- Type: Missile strike
- Location: Zarichne [uk], Zaporizhzhia Oblast, Ukraine
- Target: 128th Mountain Assault Brigade of the Ukrainian Armed Forces
- Date: November 3, 2023
- Executed by: Russian Armed Forces
- Casualties: 19–28 killed 53 injured

= Missile strike on the award ceremony of the 128th Mountain Assault Brigade =

2023 missile strike

On November 3, 2023, Russian forces launched a missile strike on the award ceremony of the 128th Mountain Assault Brigade in the village of Zarichne, Zaporizhzhia Oblast.

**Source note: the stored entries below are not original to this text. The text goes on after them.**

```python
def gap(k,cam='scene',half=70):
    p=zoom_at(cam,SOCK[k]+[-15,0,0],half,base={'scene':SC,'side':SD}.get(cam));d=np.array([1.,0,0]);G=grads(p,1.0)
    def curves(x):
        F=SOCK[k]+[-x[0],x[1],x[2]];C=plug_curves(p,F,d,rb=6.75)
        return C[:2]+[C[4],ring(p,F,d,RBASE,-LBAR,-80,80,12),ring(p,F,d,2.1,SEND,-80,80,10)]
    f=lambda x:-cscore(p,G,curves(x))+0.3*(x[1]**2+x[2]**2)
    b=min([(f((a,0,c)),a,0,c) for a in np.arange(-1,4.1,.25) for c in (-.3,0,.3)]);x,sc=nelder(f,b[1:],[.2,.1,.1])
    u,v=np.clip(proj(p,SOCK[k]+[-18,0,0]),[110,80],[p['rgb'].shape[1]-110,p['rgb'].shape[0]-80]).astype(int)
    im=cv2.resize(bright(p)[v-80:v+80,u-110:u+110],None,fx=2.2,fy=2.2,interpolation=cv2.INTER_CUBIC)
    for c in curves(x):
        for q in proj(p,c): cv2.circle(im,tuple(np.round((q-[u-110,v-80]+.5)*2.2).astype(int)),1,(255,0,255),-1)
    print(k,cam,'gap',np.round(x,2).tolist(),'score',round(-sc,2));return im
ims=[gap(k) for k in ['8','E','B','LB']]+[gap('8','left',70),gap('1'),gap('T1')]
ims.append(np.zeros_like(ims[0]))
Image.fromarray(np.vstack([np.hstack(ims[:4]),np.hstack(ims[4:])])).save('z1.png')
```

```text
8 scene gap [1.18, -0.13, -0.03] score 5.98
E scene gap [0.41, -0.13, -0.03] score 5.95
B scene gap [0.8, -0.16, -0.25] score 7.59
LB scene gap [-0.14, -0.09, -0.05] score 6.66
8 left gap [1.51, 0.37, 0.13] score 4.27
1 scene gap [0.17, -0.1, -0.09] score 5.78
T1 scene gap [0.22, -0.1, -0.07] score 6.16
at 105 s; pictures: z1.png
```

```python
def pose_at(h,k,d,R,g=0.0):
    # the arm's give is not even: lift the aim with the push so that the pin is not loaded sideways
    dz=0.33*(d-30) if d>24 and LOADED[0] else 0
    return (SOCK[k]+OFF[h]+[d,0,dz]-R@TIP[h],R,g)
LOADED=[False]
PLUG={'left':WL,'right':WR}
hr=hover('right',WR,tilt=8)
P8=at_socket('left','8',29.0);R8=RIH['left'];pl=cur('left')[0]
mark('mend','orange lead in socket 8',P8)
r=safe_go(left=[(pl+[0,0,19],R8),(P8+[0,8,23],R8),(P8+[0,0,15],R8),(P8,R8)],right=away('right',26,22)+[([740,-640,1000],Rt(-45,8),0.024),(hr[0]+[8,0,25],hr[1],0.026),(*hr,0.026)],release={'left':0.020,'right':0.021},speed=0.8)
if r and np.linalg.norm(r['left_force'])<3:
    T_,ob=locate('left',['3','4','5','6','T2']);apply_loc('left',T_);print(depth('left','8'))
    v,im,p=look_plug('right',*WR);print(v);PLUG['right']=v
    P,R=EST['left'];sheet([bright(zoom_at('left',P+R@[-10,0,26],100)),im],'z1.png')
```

According to various reports, between 19 and 28 Ukrainian soldiers were killed and 53 were wounded as a result of the attack.

== Strike ==
On November 3, 2023, the command of the 128th Separate Mountain Assault Brigade gathered a certain number of servicemen for awarding on the occasion of the Day of Missile Forces and Artillery. During the formation, at approximately 10–11am, an Iskander-M missile, fired by the Russian Armed Forces, struck the awards ceremony site.

According to Hromadske, the strike occurred when the servicemen were waiting for the arrival of the brigade commander Dmytro Lysiuk, who was late for the ceremony. The Russians monitored the site with a drone before launching the strike.

== Casualties ==
On 5 November Ukrainian MP Oleksiy Kucherenko reported that 28 soldiers were killed in the strike and 53 others were wounded.

On November 6, the 128th Separate Mountain Assault Brigade confirmed the strike and stated that 19 servicemen were killed in the strike. After the attack, 21 corpses were counted by soldiers of the 128th Separate Mountain Assault Brigade.

Among those killed as a result of the strike were an employee of the Ministry for Veterans Affairs Serhiy Kuznev, artillery platoon commander Dmytro Miliutin, deputy commander of the 128th brigade Lieutenant Colonel Andriy Tarasenko and ex-head of the Khmelnytskyi Regional Territorial Center for Recruitment and Social Support Volodymyr Voznyi.

The head of the Zakarpattia Regional Military Administration where the 128th brigade is based, Viktor Mykyta, said that since November 6, a three-day mourning period has been declared in the Zakarpattia region for those killed as a result of the attack.

== Reactions ==
On November 4, the strike on the 128th Brigade was confirmed by the Center for Strategic Communications of the Armed Forces of Ukraine. The Minister of Defense of Ukraine Rustem Umerov ordered to conduct an investigation into the circumstances of the frontline zone.

In a video message on the evening of November 5, President of Ukraine Volodymyr Zelensky expressed his condolences to the families of the victims and said that criminal proceedings had been opened on the fact of the strike.

On the evening of November 6, President Zelensky and the General Staff of the Armed Forces of Ukraine announced that the commander of the 128th Brigade, Dmytro Lysiuk, who led the fighters to line up, had been suspended from his duties.

On November 14, the Main Inspectorate of the Ministry of Defense of Ukraine reported to Minister Umerov on the results of the verification of the circumstances of the missile strike: according to the minister, "now we know minute by minute what happened and how. We figured out what led to the tragedy and how it could have been avoided." It is noted that the rules of camouflage and other security measures were ignored. The Minister of Defense said that the investigation, in particular, is being conducted by the State Bureau of Investigation, and instructed the General Staff of the Armed Forces of Ukraine to "check the implementation of security protocols in the units". In a comment in his post, the minister also noted that the order includes "regulation of the procedure for announcing incentives and presenting awards".

Ukrainian officials said they retaliated for the attack by striking Russian troops of the 810th Guards Naval Infantry Brigade based in Russian-occupied Donetsk oblast on November 21.